Le seul moyen d’être certain de consommer de l’électricité renouvelable locale serait de ne pas être raccordé au réseau et de stocker son électricité. Mais vu la difficulté du stockage, ce type d’installation n’est actuellement pas compatible avec une consommation « normale ». Certains refuges de montagne non raccordés au réseau électrique stockent dans des batteries l’électricité des panneaux photovoltaïques. Cela permet de s’éclairer quelques heures le soir mais aucunement de faire fonctionner des lave-linge, téléviseurs, ordinateurs, plaques de cuisson, fours, cafetières… On peut d’ailleurs s’interroger sur la pertinence écologique de l’autonomie étant donné l’impact environnemental des batteries. D’autre part, le « chacun pour soi » est-il préférable à la solidarité des échanges ?
Dans cette logique, certains territoires, comme certaines maisons, prétendent être « à énergie positive ». On confond souvent alors énergie et électricité : si un territoire peut produire plus d’électricité qu’il n’en consomme, cela ne signifie pas qu’il est à énergie positive puisque l’électricité représente moins du quart de la consommation d’énergie. D’autre part on retrouve le problème de l’intermittence et du stockage : à moins de disposer d’une géographie très favorable permettant une production d’électricité renouvelable pilotable par des moyens comme l’hydroélectricité ou des centrales au bois, des échanges d’électricité sont nécessaires pour assurer la disponibilité de la puissance électrique à chaque instant. Ces territoires ou maisons peuvent produire en moyenne plus qu’ils ne consomment grâce à des éoliennes ou panneaux solaires, mais ils absorbent à certains moments de l’électricité produite ailleurs. Dans un de sces rapports, Réseau de Transport de l’Electricité prend l’exemple d’une ville qui réussirait à produire chaque année autant d’électricité qu’elle en consomme grâce à l’éolien et au photovoltaïque et précise que "bien que la puissance installée renouvelable soit pratiquement le triple de la puissance consommée à la pointe, cette ville aura cependant besoin de la même capacité de réseau pour sécuriser son alimentation (sauf à lui substituer un stockage local, une production de secours locale ou organiser des effacements) " [RTE].

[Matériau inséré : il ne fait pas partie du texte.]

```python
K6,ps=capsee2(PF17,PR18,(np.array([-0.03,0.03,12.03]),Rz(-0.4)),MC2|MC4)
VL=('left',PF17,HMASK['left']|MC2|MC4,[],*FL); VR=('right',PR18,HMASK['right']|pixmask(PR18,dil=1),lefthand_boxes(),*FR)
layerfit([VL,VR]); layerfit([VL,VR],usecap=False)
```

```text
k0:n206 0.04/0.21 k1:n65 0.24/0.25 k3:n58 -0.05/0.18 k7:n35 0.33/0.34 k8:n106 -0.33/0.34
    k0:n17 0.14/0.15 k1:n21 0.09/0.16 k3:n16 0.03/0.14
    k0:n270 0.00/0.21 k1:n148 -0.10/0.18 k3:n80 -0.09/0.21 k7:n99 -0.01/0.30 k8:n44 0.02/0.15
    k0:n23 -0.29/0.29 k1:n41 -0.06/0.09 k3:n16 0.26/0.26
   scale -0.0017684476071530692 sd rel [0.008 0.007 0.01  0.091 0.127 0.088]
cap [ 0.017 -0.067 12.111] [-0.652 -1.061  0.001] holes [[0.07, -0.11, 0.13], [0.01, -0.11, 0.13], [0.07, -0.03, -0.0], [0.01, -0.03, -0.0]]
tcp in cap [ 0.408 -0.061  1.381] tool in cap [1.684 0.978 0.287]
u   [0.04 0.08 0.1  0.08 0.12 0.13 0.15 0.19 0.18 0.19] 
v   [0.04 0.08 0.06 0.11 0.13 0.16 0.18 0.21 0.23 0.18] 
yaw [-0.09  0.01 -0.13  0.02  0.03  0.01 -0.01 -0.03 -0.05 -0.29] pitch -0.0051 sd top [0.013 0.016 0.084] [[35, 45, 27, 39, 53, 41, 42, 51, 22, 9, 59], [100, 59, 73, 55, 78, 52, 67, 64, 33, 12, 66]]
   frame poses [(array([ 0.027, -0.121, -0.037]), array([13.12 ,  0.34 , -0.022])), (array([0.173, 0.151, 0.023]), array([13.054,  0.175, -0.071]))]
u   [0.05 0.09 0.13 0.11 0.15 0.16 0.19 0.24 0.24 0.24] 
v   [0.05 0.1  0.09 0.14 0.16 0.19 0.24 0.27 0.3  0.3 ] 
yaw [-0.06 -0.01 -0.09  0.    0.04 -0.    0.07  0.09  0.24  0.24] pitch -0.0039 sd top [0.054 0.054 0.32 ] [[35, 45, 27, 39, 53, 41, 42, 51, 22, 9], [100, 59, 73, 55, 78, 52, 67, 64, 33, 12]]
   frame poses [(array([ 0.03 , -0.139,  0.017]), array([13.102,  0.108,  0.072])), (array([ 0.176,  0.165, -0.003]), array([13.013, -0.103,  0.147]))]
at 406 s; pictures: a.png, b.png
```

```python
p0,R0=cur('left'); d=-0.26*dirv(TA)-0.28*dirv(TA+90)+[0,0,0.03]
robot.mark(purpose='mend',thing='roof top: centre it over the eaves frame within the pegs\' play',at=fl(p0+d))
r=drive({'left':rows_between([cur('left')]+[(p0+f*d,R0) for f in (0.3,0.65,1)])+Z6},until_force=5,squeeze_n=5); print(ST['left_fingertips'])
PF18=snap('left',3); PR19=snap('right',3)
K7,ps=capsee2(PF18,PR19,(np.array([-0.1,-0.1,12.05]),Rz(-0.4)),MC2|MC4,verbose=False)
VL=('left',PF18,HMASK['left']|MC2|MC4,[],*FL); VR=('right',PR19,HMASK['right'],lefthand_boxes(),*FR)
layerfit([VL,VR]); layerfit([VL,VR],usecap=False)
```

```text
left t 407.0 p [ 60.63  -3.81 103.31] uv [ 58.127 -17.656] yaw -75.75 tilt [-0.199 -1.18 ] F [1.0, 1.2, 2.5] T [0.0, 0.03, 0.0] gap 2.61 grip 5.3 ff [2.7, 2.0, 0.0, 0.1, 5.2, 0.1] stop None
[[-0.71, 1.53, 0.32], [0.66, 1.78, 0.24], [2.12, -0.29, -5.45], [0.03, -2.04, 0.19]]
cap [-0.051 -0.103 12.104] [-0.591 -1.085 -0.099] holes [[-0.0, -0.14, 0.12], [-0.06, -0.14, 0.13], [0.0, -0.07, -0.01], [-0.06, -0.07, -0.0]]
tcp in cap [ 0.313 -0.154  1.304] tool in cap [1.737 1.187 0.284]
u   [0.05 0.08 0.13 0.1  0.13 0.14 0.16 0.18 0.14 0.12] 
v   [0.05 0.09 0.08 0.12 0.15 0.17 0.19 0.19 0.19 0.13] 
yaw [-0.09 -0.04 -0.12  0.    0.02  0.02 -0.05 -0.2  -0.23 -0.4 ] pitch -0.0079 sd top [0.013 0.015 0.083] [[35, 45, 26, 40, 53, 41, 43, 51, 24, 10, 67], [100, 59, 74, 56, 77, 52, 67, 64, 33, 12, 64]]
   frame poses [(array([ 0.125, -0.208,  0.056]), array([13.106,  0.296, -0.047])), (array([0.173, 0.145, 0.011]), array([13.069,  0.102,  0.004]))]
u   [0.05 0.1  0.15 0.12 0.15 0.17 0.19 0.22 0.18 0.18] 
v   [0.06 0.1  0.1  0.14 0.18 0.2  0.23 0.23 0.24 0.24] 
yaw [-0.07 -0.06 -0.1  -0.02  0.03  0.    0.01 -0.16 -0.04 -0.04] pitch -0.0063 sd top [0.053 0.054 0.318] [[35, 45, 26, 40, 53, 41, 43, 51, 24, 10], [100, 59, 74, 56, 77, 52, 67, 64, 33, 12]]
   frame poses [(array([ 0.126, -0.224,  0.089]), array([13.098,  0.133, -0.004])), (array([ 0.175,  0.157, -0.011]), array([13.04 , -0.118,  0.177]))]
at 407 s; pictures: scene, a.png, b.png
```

Symbolique, l’île d’El Hierro aux Canaries est présentée comme énergétiquement autonome grâce aux énergies renouvelables. Là encore, on confond électricité et énergie, les avions, bateaux et voitures fonctionnant très peu grâce à l’électricité… Cette île à faible densité de population a la chance de bénéficier d’une géographie très favorable : beaucoup de vent pour les éoliennes, et surtout du relief permettant un stockage par STEP grâce à deux énormes bassins de rétention d’eau de 150 000 m3 séparés par 650 mètres de dénivelé. En réalité, durant le deuxième semestre 2015, c’est le fioul qui a assuré en moyenne 70 % de la production d’électricité. Sur les deux premières années de fonctionnement, l’île n’a réussi à se passer de fioul pour la production d’électricité que pendant vingt-quatre heures. C’est déjà un exploit, et il est possible que les performances futures s’améliorent. Mais cette technologie n’est absolument pas généralisable à des territoires plus densément peuplés, moins ventés, et surtout ne disposant pas de collines ou de montagnes pour y créer d’immenses bassins de rétention d’eau.